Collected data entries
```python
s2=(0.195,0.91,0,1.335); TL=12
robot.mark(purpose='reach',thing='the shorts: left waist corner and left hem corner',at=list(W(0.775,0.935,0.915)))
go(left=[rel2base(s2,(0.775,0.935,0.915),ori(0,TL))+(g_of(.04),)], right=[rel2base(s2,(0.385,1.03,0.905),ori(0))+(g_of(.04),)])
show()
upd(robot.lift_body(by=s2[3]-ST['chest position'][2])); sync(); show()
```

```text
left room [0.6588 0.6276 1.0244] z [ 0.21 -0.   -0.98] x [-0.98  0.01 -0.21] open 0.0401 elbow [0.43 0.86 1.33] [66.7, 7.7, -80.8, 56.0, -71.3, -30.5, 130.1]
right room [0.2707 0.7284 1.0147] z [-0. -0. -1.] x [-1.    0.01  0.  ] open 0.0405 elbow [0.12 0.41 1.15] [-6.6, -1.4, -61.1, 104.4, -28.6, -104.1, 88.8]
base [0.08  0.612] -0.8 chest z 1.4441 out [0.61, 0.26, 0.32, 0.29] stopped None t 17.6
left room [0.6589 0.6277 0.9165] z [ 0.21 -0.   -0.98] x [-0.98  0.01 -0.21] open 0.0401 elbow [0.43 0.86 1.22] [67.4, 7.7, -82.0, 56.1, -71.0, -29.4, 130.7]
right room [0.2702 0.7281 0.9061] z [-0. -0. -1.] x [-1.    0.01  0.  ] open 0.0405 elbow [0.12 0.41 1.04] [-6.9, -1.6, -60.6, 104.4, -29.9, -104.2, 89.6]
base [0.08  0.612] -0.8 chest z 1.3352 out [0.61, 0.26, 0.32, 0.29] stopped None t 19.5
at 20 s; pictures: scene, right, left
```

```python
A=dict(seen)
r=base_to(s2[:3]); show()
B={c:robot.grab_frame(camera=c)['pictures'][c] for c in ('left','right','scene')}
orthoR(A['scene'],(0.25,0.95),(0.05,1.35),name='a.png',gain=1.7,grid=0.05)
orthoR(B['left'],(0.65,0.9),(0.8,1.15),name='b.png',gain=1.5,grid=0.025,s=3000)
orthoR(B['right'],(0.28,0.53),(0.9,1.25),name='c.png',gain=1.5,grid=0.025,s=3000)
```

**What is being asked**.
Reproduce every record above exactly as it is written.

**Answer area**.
```python
s2=(0.195,0.91,0,1.335); TL=12
robot.mark(purpose='reach',thing='the shorts: left waist corner and left hem corner',at=list(W(0.775,0.935,0.915)))
go(left=[rel2base(s2,(0.775,0.935,0.915),ori(0,TL))+(g_of(.04),)], right=[rel2base(s2,(0.385,1.03,0.905),ori(0))+(g_of(.04),)])
show()
upd(robot.lift_body(by=s2[3]-ST['chest position'][2])); sync(); show()
```

```text
left room [0.6588 0.6276 1.0244] z [ 0.21 -0.   -0.98] x [-0.98  0.01 -0.21] open 0.0401 elbow [0.43 0.86 1.33] [66.7, 7.7, -80.8, 56.0, -71.3, -30.5, 130.1]
right room [0.2707 0.7284 1.0147] z [-0. -0. -1.] x [-1.    0.01  0.  ] open 0.0405 elbow [0.12 0.41 1.15] [-6.6, -1.4, -61.1, 104.4, -28.6, -104.1, 88.8]
base [0.08  0.612] -0.8 chest z 1.4441 out [0.61, 0.26, 0.32, 0.29] stopped None t 17.6
left room [0.6589 0.6277 0.9165] z [ 0.21 -0.   -0.98] x [-0.98  0.01 -0.21] open 0.0401 elbow [0.43 0.86 1.22] [67.4, 7.7, -82.0, 56.1, -71.0, -29.4, 130.7]
right room [0.2702 0.7281 0.9061] z [-0. -0. -1.] x [-1.    0.01  0.  ] open 0.0405 elbow [0.12 0.41 1.04] [-6.9, -1.6, -60.6, 104.4, -29.9, -104.2, 89.6]
base [0.08  0.612] -0.8 chest z 1.3352 out [0.61, 0.26, 0.32, 0.29] stopped None t 19.5
at 20 s; pictures: scene, right, left
```

```python
A=dict(seen)
r=base_to(s2[:3]); show()
B={c:robot.grab_frame(camera=c)['pictures'][c] for c in ('left','right','scene')}
orthoR(A['scene'],(0.25,0.95),(0.05,1.35),name='a.png',gain=1.7,grid=0.05)
orthoR(B['left'],(0.65,0.9),(0.8,1.15),name='b.png',gain=1.5,grid=0.025,s=3000)
orthoR(B['right'],(0.28,0.53),(0.9,1.25),name='c.png',gain=1.5,grid=0.025,s=3000)
```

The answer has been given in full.